Vladimir Potanin: Russia’s richest businessman has a warning for Putin

Vladimir Potaninpresident of the metallurgical giant Norilsk Nickel (NILSI) and its largest shareholder said that Russia risks returning to the turbulent days of the 1917 revolution if it slams the door on Western companies and investors. He urged the Russian government to exercise extreme caution regarding the seizure of assets.

“Firstly, it will take us back a hundred years, to 1917, and we will experience the consequences of such a step — global distrust of Russia on the part of investors — for many decades,” he said in a message posted on the Norilsk Nickel website. . Telegram account on Thursday.

“Secondly, the decision of many companies to suspend their activities in Russia is, I would say, somewhat emotional in nature and could be taken as a result of unprecedented pressure on them from public opinion abroad. So most likely they will come back. I personally would leave that option for them,” he added.

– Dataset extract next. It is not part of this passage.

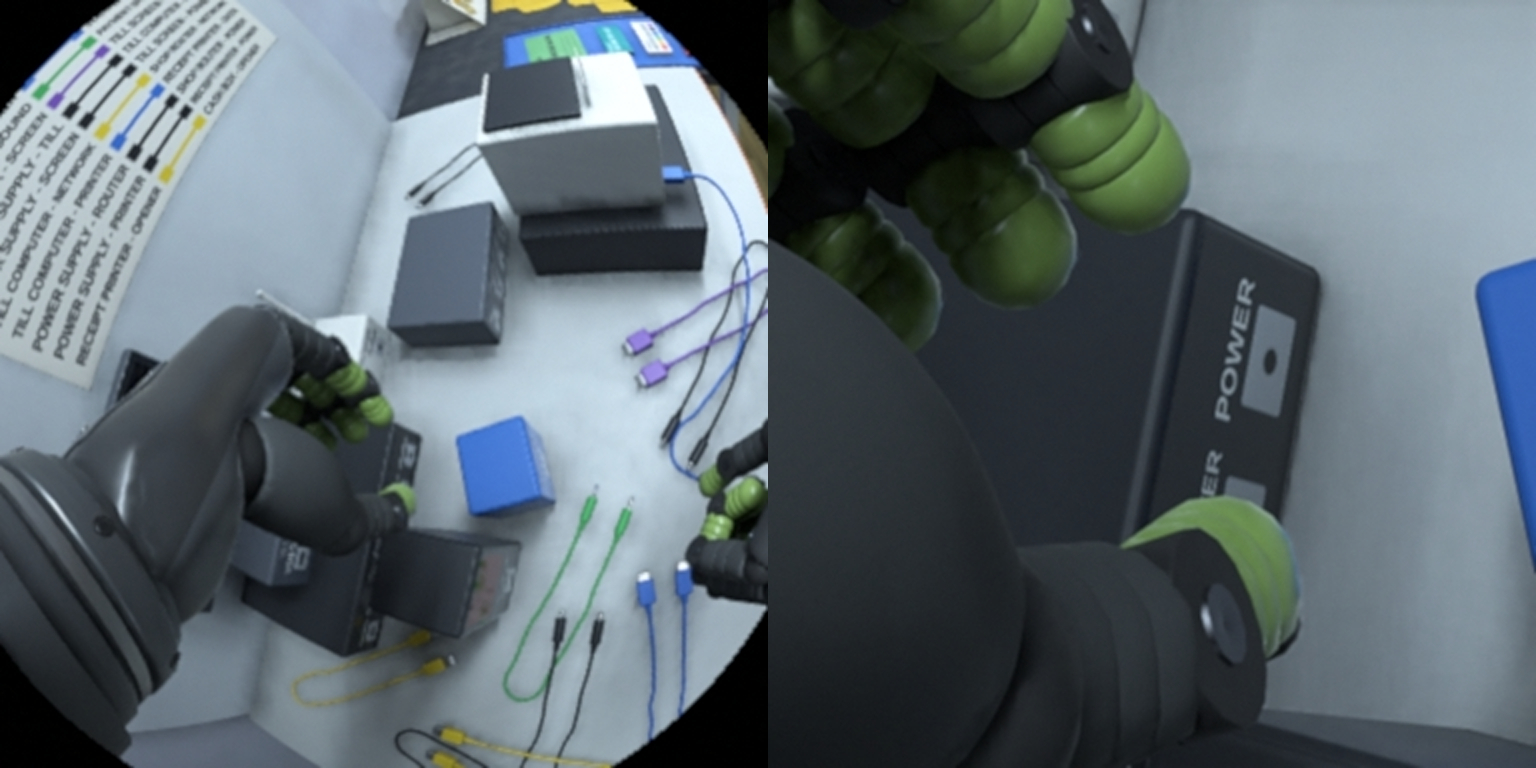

Potanin is Russia’s richest billionaire and is still worth about $22.5 billion, according to Bloomberg, despite losing about a quarter of his fortune this year in the Norilsk Nickel stock crash. The company’s shares lost more than 90% in London trading before they were suspended this month despite a sharp rise in prices for its goods.

Norilsk Nickel is the world’s largest producer of palladium and high-quality nickel, as well as a major producer of platinum and copper. The company and its core products escaped the punitive sanctions imposed by Western countries that hit the Russian economy.

Dozens of American, European and Japanese companies have divested joint ventures, factories, stores, offices and other assets in the past two weeks in response to Russia’s invasion of Ukraine and sanctions. They were joined on Thursday by Goldman Sachs and JPMorgan, the first major Western banks to announce a full exit from Russia since the crisis erupted in February.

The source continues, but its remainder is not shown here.